Speaking at the panel, Palestinian-Dutch film director Hany Abu-Assad said he faced many difficulties before the Israel-Hamas war broke out on Oct. 7 last year but was allowed to work in Hollywood because he was not seen as a threat.

“As it turns out, the Zionists believed they could manage the situation. But after Oct. 7, they realized that the Palestinian cause was not a lost cause, not a dead cause, and still had living elements,” said Abu-Assad.

“From the moment they felt that the intifada (Palestinian uprising) was not just rhetoric but a continuing, living and bloody resistance, they decided to stop all the work I was doing in Hollywood. They said, ‘No Palestinian can talk about Palestine in Hollywood anymore,’“ he noted.

“At first, I was indeed worried. But it is foreseen that Oct. 7 will turn into a revolutionary reality, much like the French Revolution. Maybe not immediately today, but in the coming decades.”

In his opening speech at the event, the report’s author, Associate Professor Mustafa Aslan from Sakarya University, said that many members of the cultural and artistic community had faced sanctions for criticizing Israel.

“In the report, we tried to address how artists working in four main art fields, both in the world and in Türkiye, criticized or could not criticize Israel’s genocidal stance,” Aslan said.

“We brought together works in the fields of literature, music, cinema and other arts,” he added.

AYBIR’s president, Fatih Savasan, highlighted that there was a serious reaction against Israel in the art community worldwide.

“The cultural and artistic community does not need any reminders to react to what is happening in Gaza, because they know that everything did not start on Oct. 7,” said Savasan.

Translator and activist Aycin Kantoglu said: “Zionism’s hand has now reached children.
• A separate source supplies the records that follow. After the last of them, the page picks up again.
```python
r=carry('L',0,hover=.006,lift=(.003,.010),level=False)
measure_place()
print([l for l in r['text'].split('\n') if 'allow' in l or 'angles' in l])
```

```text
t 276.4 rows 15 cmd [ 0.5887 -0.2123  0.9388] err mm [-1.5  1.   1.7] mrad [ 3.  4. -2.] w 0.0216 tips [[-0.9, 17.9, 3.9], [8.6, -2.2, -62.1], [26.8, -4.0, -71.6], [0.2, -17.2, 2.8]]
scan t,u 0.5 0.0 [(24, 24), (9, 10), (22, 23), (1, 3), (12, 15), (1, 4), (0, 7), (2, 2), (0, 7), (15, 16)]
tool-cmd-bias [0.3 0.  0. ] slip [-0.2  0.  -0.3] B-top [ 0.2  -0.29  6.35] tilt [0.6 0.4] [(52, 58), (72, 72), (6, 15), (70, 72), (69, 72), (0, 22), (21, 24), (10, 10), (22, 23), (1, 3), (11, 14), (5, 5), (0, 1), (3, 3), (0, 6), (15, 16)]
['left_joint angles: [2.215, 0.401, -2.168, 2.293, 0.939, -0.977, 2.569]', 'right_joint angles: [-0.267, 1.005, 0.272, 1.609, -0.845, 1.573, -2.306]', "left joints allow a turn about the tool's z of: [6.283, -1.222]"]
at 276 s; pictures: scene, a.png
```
There was an old saying, ‘The knife has reached the bone.’ The knife has pierced through the children’s bones.

“Now, in such a situation – no matter what background you come from, what faith you belong to, what language, race or geography you live in – looking at the killing of children from afar as if nothing has happened is not a state suitable to human nature,” she said.

Israel, flouting a UN Security Council resolution demanding an immediate cease-fire, has faced international condemnation amid its continued brutal offensive on Gaza since an Oct. 7, 2023 attack by the Palestinian group Hamas.

Nearly 38,000 Palestinians have since been killed, mostly women and children, and around 87,300 others injured, according to local health authorities.

Over eight months into the Israeli war, vast tracts of Gaza lie in ruins amid a crippling blockade of food, clean water and medicine.

Israel stands accused of genocide at the International Court of Justice, whose latest ruling ordered it to immediately halt its military operation in the city of Rafah, where over a million Palestinians had sought refuge from the war before it was invaded on May 6.